This entire thread has been a game-changer for me too! I'm relatively new to investing and had some significant losses in 2023 that I'm carrying forward - about $14,500. Like everyone else, I was completely confused about how these carryovers actually work in practice. What's been most eye-opening is realizing that capital gains actually HELP you use up your loss carryovers faster, not slower. I had been avoiding taking any profits this year because I thought it would somehow interfere with my ability to claim the full $3,000 deduction. Turns out that's completely backward! Reading through all these examples, especially seeing how losses first offset gains with no limit before the $3,000 rule even kicks in, has completely changed my investment strategy. I actually have about $5,000 in unrealized gains right now that I was hesitant to take, but now I understand that taking those gains would let me use $5,000 of my carryover losses PLUS still get the full $3,000 against my ordinary income. This community really shows the power of people sharing their real experiences and confusion. Sometimes these complex tax rules make so much more sense when explained by regular people dealing with the same situations rather than trying to decode IRS publications. Thank you all for such a thorough and helpful discussion!
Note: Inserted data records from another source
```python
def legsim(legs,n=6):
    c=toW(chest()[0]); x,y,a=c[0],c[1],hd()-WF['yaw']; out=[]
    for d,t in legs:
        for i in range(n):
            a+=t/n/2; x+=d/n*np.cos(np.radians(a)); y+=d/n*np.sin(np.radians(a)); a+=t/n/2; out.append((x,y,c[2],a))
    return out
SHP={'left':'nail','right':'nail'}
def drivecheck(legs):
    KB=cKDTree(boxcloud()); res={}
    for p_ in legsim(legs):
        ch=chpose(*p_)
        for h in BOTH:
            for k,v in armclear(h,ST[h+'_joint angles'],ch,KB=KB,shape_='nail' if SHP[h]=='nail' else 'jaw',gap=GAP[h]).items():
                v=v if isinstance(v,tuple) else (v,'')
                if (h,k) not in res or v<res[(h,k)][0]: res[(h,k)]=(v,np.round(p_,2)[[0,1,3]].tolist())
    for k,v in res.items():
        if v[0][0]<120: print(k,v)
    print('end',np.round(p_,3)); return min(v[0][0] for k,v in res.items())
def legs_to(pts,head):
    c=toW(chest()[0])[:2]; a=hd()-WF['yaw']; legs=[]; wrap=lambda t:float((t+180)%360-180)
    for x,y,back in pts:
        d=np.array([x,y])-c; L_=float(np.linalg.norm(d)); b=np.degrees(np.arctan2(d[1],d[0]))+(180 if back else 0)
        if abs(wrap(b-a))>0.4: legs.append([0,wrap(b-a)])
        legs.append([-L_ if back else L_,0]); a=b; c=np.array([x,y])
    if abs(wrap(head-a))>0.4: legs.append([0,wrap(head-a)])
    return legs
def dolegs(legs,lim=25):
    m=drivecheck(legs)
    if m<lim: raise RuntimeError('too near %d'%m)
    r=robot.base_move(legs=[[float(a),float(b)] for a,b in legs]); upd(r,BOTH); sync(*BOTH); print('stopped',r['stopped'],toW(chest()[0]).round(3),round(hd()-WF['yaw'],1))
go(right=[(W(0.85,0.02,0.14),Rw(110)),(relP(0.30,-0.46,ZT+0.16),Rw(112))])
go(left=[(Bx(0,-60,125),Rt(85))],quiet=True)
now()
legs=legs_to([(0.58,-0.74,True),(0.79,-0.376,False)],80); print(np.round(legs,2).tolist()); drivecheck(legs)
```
This thread has been absolutely incredible! As someone who's been lurking in this community for a while but never posted, I finally had to jump in because this exact situation has been driving me crazy for months. I have about $19,000 in capital loss carryovers from some really poor investment decisions in 2022-2023, and I've been so confused watching TurboTax apply way more than $3,000 of them this year. Like literally everyone else here, I was convinced there was some kind of software error because I "knew" you could only use $3,000 per year, period. Reading through all these explanations - especially the clear breakdown that losses first offset capital gains with NO LIMIT, and only then does the $3,000 cap apply to ordinary income - this has completely blown my mind. I actually have about $8,000 in capital gains this year from some recovery in my tech stocks, so TurboTax was correctly using $8,000 of my carryover losses against those gains, plus allowing another $3,000 against my regular income. What really gets me is that I've been beating myself up thinking I was somehow "wasting" my loss carryovers by having gains this year. Turns out having those gains is actually helping me use up the carryovers more efficiently! Instead of taking 6+ years to exhaust them at $3,000 annually, I'm using $11,000 in just one year. This community is amazing for helping people understand these complex rules through real examples and shared experiences. Thank you all for such patient and thorough explanations - you've saved me from making some seriously bad investment decisions based on my misunderstanding!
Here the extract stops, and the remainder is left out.